Introduction 

The Goods and Service Tax Act was recognized as the biggest tax reform when it was first implemented in India. The GST Act seeks to reduce the amount of indirect taxes. It was first stated in the Budget Speech of February 28, 2006, and after being passed by the Parliament on March 29, 2017, it became effective on July 1, 2017. Following the implementation of the Goods and Services Tax (GST), the government received multiple remarks about some benefits and drawbacks of GST return. One of the major benefits of GST return is that it reduces the number of indirect taxes. On the other hand, one of the main drawbacks of GST return is that it increases the overall costs.

 What is GST Return? 

GST return is a document that will comprise all the details of sales, purchases, tax collected on sales (output tax), and tax paid on purchases (input tax). Once you file GST returns, you will need to pay the following tax liability (money that you owe the government).

 Benefits of GST return 

1. The removal of several different taxes

Since the implementation of the GST, there have been less limitations imposed on the different forms of taxes that may be levied on goods and services. This includes the central excise tax, sales tax, service tax, luxury tax, and special additional duties imposed by customs, among other taxes. As a result of GST law, there are not too many tax assessments imposed on different goods and services.

2. Reducing the cascading effect

The main advantage of GST return is reducing the cascading effect, sometimes described as removing a tax on top of another tax. There was no way to balance the service tax paid on input services against the Value-Added Tax (VAT) on the output before the introduction of the Goods and Services Tax (GST). The GST design seeks to reduce the total tax burden placed on end-users by enabling Input Tax Credits across a wide range of goods and services.

3. Ease of doing business on both international and national levels

The burden of reporting indirect taxes has been reduced since the implementation of GST. Earlier, almost every business experienced significant difficulties with excise customs, VAT registration, dealing with tax officials, and other similar issues.  A growth in exports over the past couple of years has given GST a competitive edge in the International market for goods and services produced in the country.

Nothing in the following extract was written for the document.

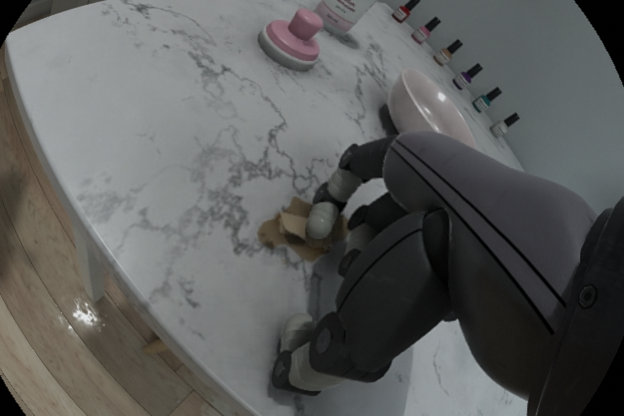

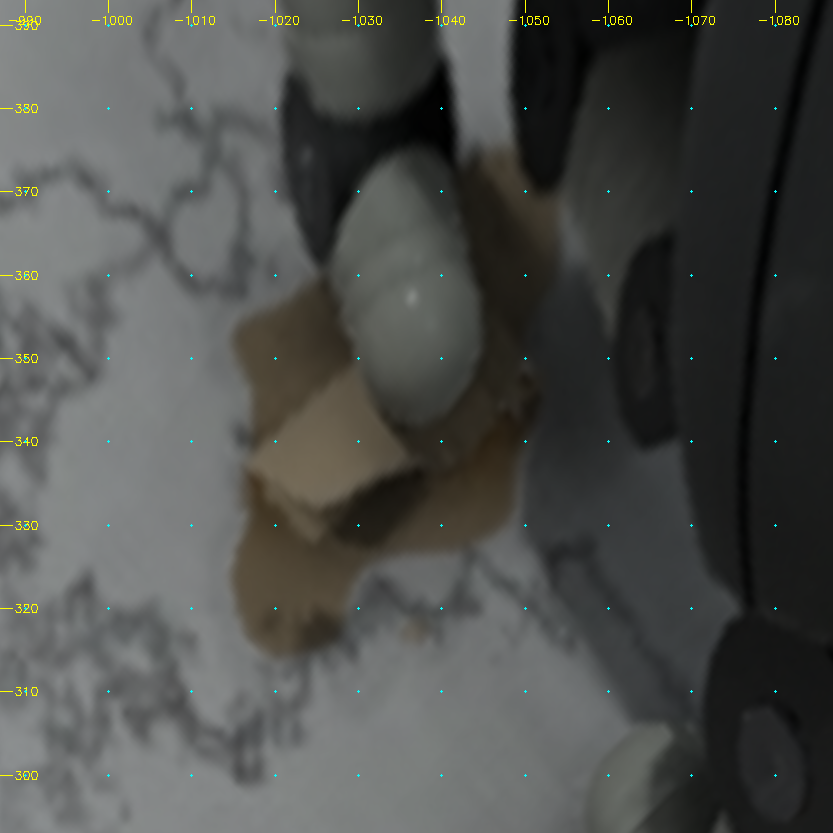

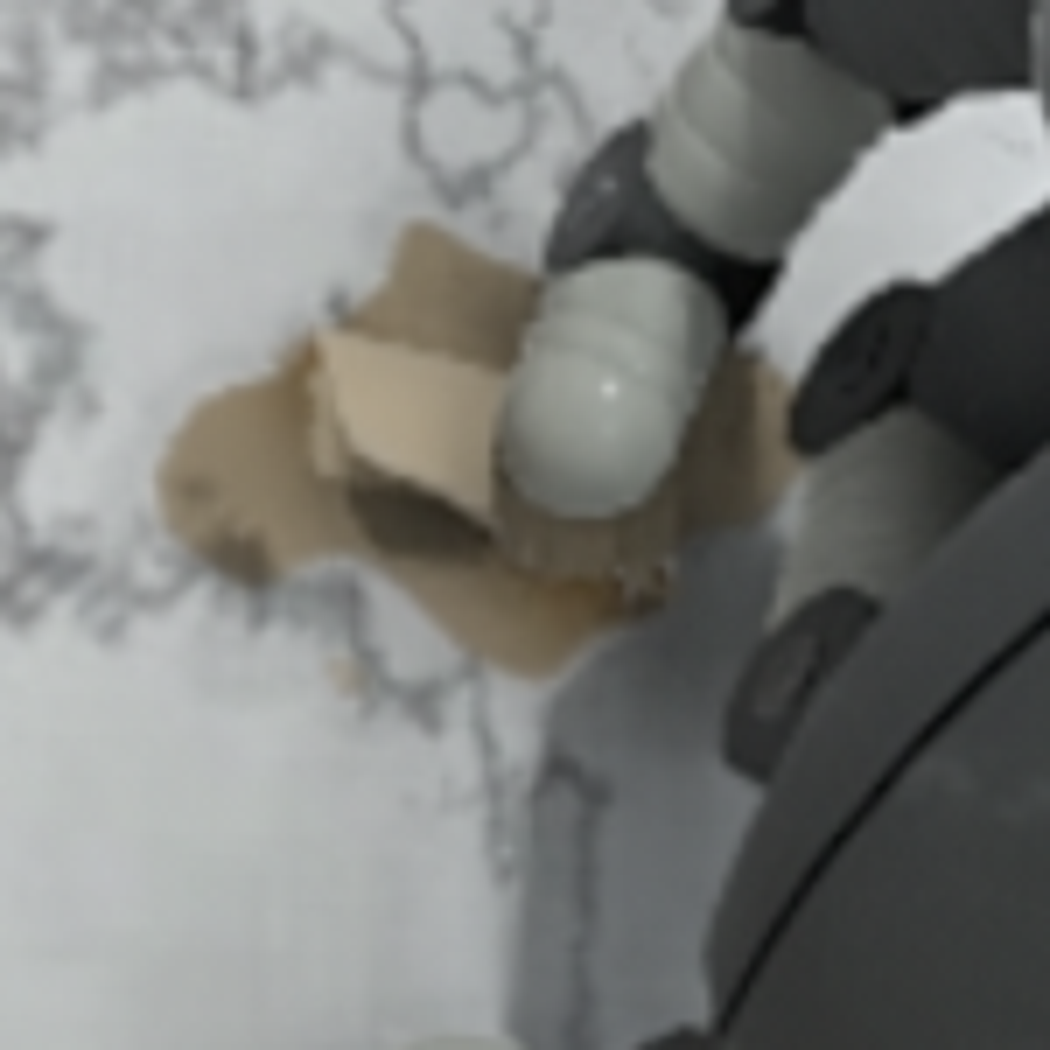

4. The management and control of unorganized business

The textile and construction sectors of the country were previously disorganized and unsupervised but now they are subjected to regulation and accountable for their activities. The Goods and Services Tax (GST) is an initiative that tries to make the process of supervising online payments and regulatory compliance easier. Input Credit may only be acquired if the provider accepts the price; this assures that the regulated industries are held accountable for their activities. A single portal would be used for all online communication under the GST system, which would limit engagement with tax authorities.

5. Economic efficiency

GST which will eventually promote long-term economic growth and efficiency is unaffected by business models, operating procedures, geographic location, or organizational structure. The establishment of GST has raised the ratio of taxes paid to GDP in India. GST ensures that overall working conditions will stay stable and equitable. It unifies the national market and clears up common misconceptions about the economy. As a result, there will be more voluntary compliance and the cost of submission will go down.

6. Higher limit for registration

Earlier, under the VAT system, every company with a turnover of more than INR. 5 lakhs (in the majority of states)was required to pay VAT. This limit differs from state to state.  Further, service providers whose turnover is less than INR 10 lakh were exempted from paying service tax. However, under the GST regime, this limit has been raised to INR 20 lakh, exempting many small business owners and service providers.

 Drawback of GST return   

1. SMEs will face a higher tax burden

In the previous tax system, only businesses with annual sales of more than Rs. 1.5 crore were obligated to pay excise duty. This condition is no longer necessary. In the new tax

system the business with an annual turnover of more than INR 40 lakhs requires to pay tax.

2. Compliance Cost

Business filing three tax returns each month contributes to high compliance under GST. Companies must register with GST in each state where they want to conduct business in order to continue operating.  SMEs and other businesses have experienced significant stress as a result of the procedure for registering with the regulatory body, issuing invoices that comply with the GST, preserving digital records, and GST returns filing.

3. An increase in overall expenses

After the implementation of GST, businesses are required to update their accounting software to either an ERP system or GST-compliant software in order to continue operating.  On the other hand, the cost of acquiring GST-compliant software, setting it up, and training staff on how to use the software can be costly. Moreover, the costs of operating a business have increased for small businesses as more businesses are made obliged to hire tax professionals to comply with the Goods and Services Tax.

 Wrap-up 

We will conclude by saying that the GST return filing process will have multiple, long-lasting benefits and drawbacks for the Indian economy. But, all parties involved have enthusiastically embraced the tax reform.